MIP network member Rasmus Landersø is a Senior Researcher at the Rockwool Foundation Research Unit. His research areas include social mobility, the role of cognitive and noncognitive skills, education, and the origins of criminal behavior over the life-course. He received his Ph.D. in Economics from Aarhus University in 2015.

 

Describe your area of study and how it relates to current policy discussions surrounding inequality.

My research focuses on the determinants of equality of opportunity and how this shapes social mobility and inequality in human capital accumulation and educational attainment.

From an academic perspective, it is important to make an analytical distinction between inequality and equality of opportunity. Inequality, when viewed in isolation, is often related to fairness, which is subjective and a political question (which differs from liberal to conservatives and from Scandinavia to the U.S.), while equality of opportunity is a goal that most people agree on, as it relates to economic inefficiency and the general democratic problem that individuals do not have equal access to the possibilities that life offers. The absence of equality of opportunity may both be a source of inequality and be a result of inequality.

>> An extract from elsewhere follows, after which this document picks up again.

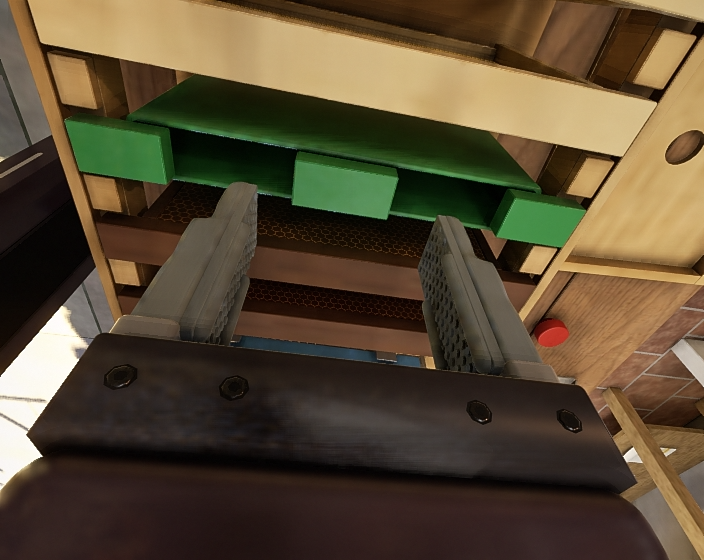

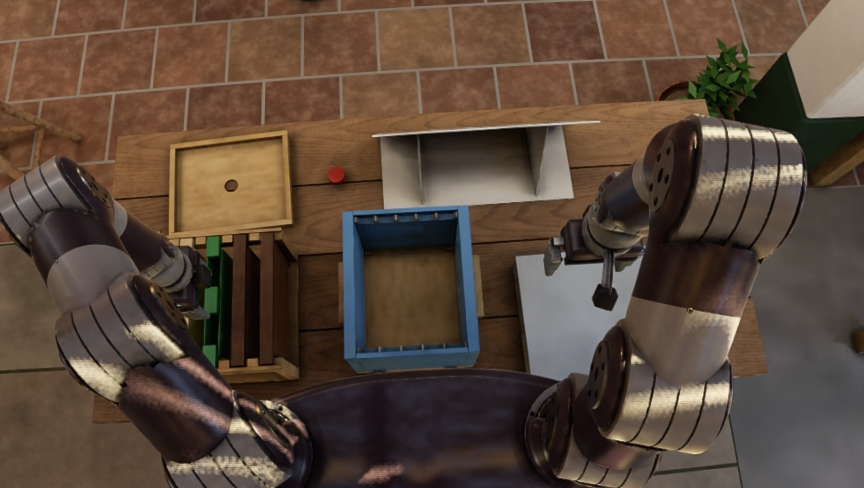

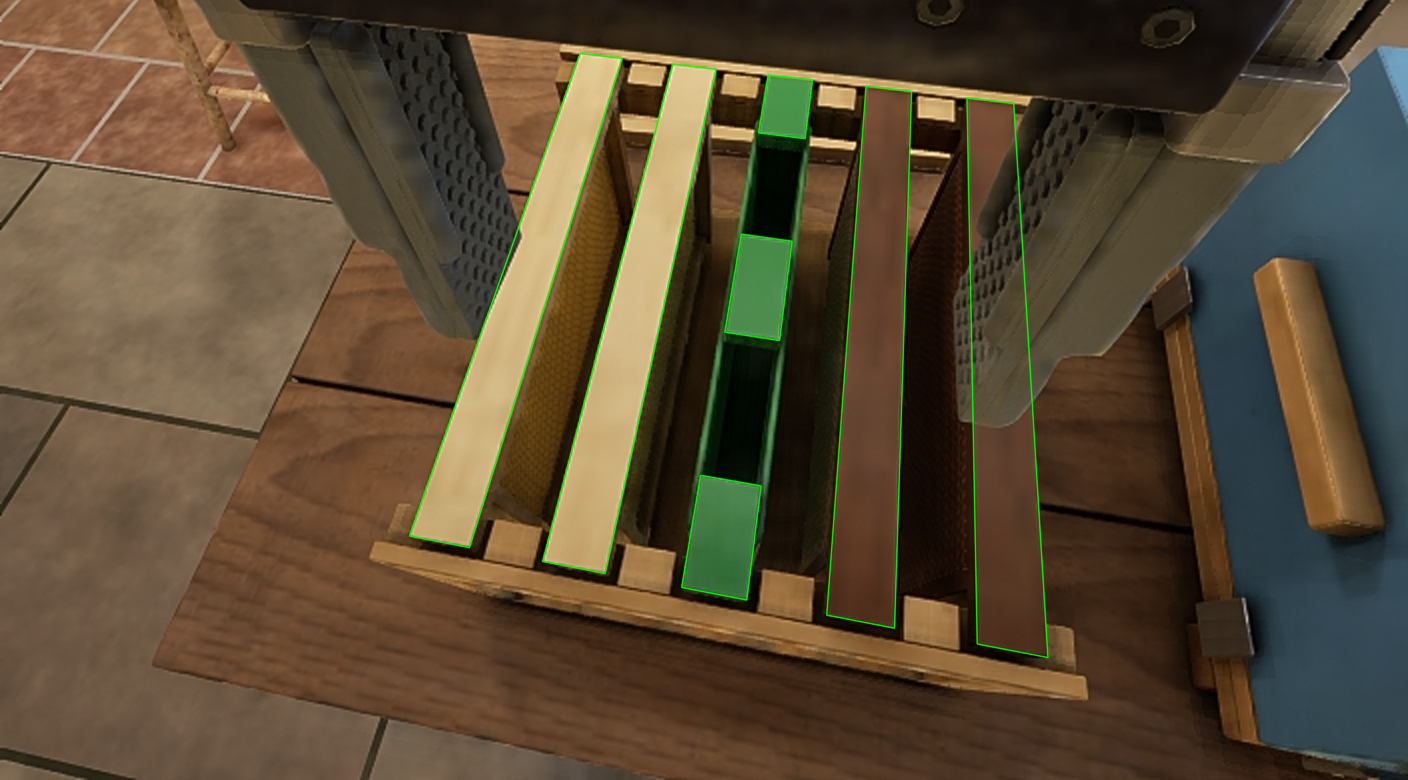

I believe that studying inequality in the latter context is the area where scholars can and should provide policy makers with the insights to understand the full consequences of current and potential policies, and ultimately equip the public with the tools needed to achieve their objectives. Doing so is the ambition with my research. And as a result of the increasing attention towards Scandinavian welfare states, studying social mobility and human capital accumulation in Denmark (I am a native Dane and live in Denmark) and how this differs from the U.S., provides further important insights in relation to current policy discussions on inequality.

 

What areas in the study of inequality are most in need of new research?

I view the concept of equality of opportunity as consisting of three underlying dimensions: 1) opportunities to develop skills/capabilities, 2) motivation/incentives to acquire skills, and 3) formal opportunities as e.g. the absence of credit constraints. It is important to establish how inequality in the different dimensions may be minimized most effectively, and thereby promote actual equality of opportunity. In doing so, it is furthermore central to establish when these three ‘constraints’ are binding, and whether equality in one dimension will promote or restrict actual equality of opportunity in the presence of inequality in the remaining dimensions. In the Danish case, what is the result of free tuition to colleges and universities, if it is only youths from high resource families who have acquired the skills to make use of this? Answering these questions also begs a deeper understanding of how family influences/social interactions shape an individual’s life from childhood to adulthood. And importantly, what resources do low-resource families need to break the vicious cycle of social immobility?

 

What advice do you have for emerging scholars in your field?

Being a junior scholar myself, I believe that the advice of more experienced scholars should receive high regard. That being said, my main advice is to be curious and open minded. Use curiosity on ‘how the world works’ to acquire new knowledge, not only within a narrow field of interest (or even within a limited field of study as Economics or Sociology), but as widely as possible. And be open minded to questions and research that challenges your (and conventional) thinking.